Okay. So the shell is at the bottom of the muzzle at rest. Then the muzzle gunpowder is ignited. It explodes and forces the shell up and out of the muzzle. When the shell leaves the muzzle at the final time, it has acquired a velocity we’re calling the final velocity, 𝑣 sub 𝑓. And we solved for that final velocity in part one of this problem. So the 𝑣 sub 𝑓 in this part, part two of the problem, is equal to 𝑣 sub 𝑖 in part one. In other words, 𝑣 sub 𝑓 equals 46.4 meters per second. Great! So now we have our setup more clearly laid out. We know the length of our mortar, we know the initial speed that the shell had in the mortar, we know its final speed, and we wanna know what is the average acceleration this shell experienced as it moved through this mortar.

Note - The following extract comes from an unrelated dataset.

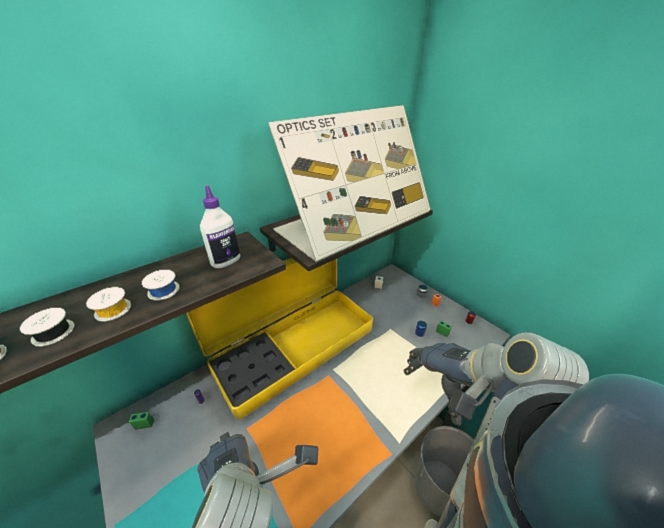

So now we’re ready to go back to our kinematic equations and see if we find a good match for this part two of our scenario. And in fact we find that the same equation we used earlier is a perfect fit for what we wanna find. Our final velocity is a known value, that’s 46.4 meters per second. Our initial velocity is known, that’s zero because our shell is at rest at first. The acceleration 𝑎 is what we’re looking to solve for. We’ve labelled that 𝑎 sub avg, that’s what we’re looking to solve for. And 𝑑, the distance, is in our case 𝑙, the length of the muzzle, which is given as 0.450 meters. So we’re now ready to use this simplified version of the equation to solve for the average acceleration that the shell experiences.

So here is that equation with the variables switched out to represent the variables that we’re working with, 𝑎 sub avg and 𝑙. Now we wanna solve for 𝑎 sub avg. So to do that, let’s divide both sides of the equation by two times 𝑙. When we do that, the two and the 𝑙 on the right-hand side of our equation cancel out, and we’re left with a final expression that reads: 𝑎 sub avg equals 𝑣𝑓 squared over two 𝑙.

Now we’re ready to plug in the values we know. 𝑣 sub 𝑓 is 46.4 meters per second and 𝑙 is 0.450 meters. When we enter these numbers into our calculator, we end up with an average acceleration of 2.40 times 10 to the third meters per second squared. That’s the average acceleration that our shell experiences over this speeding-up process from being at rest in the bottom of the muzzle to leaving the muzzle with its maximum velocity.

And that completes the second part of this two-part question.